Двое студентов сверлили друг друга взглядами.
– Пусть один из вас убирается отсюда. Второй – останется. И если завтра вы всё еще будете злиться друг на друга, то нам придется обсудить это всем вместе.
– Я ухожу, – сказал Эдди. – Все равно мне надоело смотреть на его уродливую рожу.
– Это лучше, чем смотреть на макушку твоей мамаши, что мне приходится делать каждый раз, когда она сосет у меня!
– Это ты сейчас о своей мамаше подумал! – Эдди схватил тетрадь со стола и направился к выходу.
– Да пошел ты! – крикнул ему вслед Форд.
– Ну, и что вы не поделили?
Форд посмотрел на Джима и отвернулся.
– Не твое собачье дело, – ответил он. Подойдя к столу, собрал свои книги и вышел вслед за Эдди.
– Благослови, Господи, наш счастливый дом, – сухо усмехнулся Фарук.

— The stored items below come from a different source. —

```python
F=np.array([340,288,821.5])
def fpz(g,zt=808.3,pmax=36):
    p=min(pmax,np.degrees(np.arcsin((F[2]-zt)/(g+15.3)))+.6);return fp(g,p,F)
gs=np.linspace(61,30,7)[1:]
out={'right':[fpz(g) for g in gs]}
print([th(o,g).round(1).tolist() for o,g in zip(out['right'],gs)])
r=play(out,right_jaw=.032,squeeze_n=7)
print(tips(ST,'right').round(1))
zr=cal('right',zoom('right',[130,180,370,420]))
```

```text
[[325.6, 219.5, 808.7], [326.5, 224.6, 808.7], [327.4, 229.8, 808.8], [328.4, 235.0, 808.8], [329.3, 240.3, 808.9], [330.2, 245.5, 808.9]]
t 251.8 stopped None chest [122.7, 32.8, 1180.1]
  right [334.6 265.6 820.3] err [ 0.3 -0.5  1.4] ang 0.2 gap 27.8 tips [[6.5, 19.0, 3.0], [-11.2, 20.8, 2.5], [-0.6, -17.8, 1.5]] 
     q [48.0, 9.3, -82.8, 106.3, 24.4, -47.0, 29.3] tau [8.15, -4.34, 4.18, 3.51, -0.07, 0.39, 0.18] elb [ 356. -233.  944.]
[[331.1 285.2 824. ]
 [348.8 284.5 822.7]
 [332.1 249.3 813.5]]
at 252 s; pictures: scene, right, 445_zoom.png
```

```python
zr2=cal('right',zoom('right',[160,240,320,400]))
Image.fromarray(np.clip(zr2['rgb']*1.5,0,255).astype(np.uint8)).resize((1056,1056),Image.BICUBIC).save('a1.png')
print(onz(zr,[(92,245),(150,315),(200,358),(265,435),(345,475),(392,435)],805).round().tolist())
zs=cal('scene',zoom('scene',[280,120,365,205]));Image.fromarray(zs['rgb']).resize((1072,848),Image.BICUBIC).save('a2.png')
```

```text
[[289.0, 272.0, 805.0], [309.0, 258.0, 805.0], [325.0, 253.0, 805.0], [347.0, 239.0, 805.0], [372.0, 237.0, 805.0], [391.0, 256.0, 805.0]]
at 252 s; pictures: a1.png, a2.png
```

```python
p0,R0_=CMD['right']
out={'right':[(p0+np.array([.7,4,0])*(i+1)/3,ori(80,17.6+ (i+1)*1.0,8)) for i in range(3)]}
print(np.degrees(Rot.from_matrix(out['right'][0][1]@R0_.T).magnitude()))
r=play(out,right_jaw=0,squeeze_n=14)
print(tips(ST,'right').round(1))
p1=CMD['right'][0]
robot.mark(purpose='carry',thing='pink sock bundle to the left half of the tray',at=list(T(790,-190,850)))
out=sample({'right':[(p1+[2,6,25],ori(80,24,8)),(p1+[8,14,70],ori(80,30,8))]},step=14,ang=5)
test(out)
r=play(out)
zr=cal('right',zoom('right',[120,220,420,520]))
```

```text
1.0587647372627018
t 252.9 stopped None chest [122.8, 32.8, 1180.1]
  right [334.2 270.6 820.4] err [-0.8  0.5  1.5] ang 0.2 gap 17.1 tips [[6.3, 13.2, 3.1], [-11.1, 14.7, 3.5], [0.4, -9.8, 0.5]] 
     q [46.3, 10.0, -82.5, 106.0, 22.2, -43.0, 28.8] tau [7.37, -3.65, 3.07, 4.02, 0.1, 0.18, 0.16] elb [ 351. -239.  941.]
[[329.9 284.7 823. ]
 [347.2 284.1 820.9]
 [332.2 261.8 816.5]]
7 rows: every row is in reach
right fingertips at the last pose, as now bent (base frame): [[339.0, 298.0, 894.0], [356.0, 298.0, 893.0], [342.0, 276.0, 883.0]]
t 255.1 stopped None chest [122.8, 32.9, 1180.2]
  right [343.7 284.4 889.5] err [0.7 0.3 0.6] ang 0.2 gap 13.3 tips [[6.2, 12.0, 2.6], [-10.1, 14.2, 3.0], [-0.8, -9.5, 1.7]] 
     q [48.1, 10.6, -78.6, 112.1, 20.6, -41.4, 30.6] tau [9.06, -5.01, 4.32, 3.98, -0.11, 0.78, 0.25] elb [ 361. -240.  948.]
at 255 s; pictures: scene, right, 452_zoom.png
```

– Вот именно, – сказал Джим.
Вздохнув, он вновь вернулся за стол, плюхнулся на кресло и включил компьютер. Половину утра тянул время, смотрел по сторонам, мечтал – а между тем ему предстояло одобрить пять или шесть статей, и сделать это надо было до ленча.
Паркер открыл папку сегодняшних новостей и вывел на экран первую статью: она была об угрозе потери аккредитации университетской кафедрой делового администрирования. Он прочитал заголовок, разделил первое предложение на два, просмотрел остальной текст и удалил два графика.
– Я в «Хангер хат», поесть что-нибудь, – сказал Фарук. – Тебе принести?
Джим покачал головой.
– Скоро вернусь.
Он рассеянно махнул рукой. Затем еще раз перечитал статью и собирался уже сохранить отредактированный материал, когда экран компьютера погас.
– Твою мать, – вырвалось у него.
Он наклонился к терминалу, выключил монитор, а потом вновь включил.
Никакого эффекта.
Паркер пошарил под столом. Кабель все еще был воткнут в стабилизатор напряжения, лежавший на полу. Джим выпрямился и снова взглянул на монитор.
Экран заполняли какие-то незнакомые буквы и символы.
Он моргнул, потрясенный скоростью, с которой они появлялись на экране. Ничего подобного Паркер раньше никогда не видел – они не походили ни на китайский, ни на арабский алфавиты, ни на санскрит. Сначала он решил, что все эти значки выводятся на экран наугад, из-за поломки компьютера. Но, понаблюдав, увидел, как символы движутся, сливаются, их окружности и неровности выравниваются, углы спрямляются, и постепенно они превращаются в тугой узел закрученных линий в центре экрана, похожий на сжатую пружину.
А потом пружина разжалась.
Изгибающиеся, колеблющиеся, корчащиеся зеленые линии замелькали по экрану, и из них постепенно формировались брови, глаза, нос, губы, подбородок, щеки.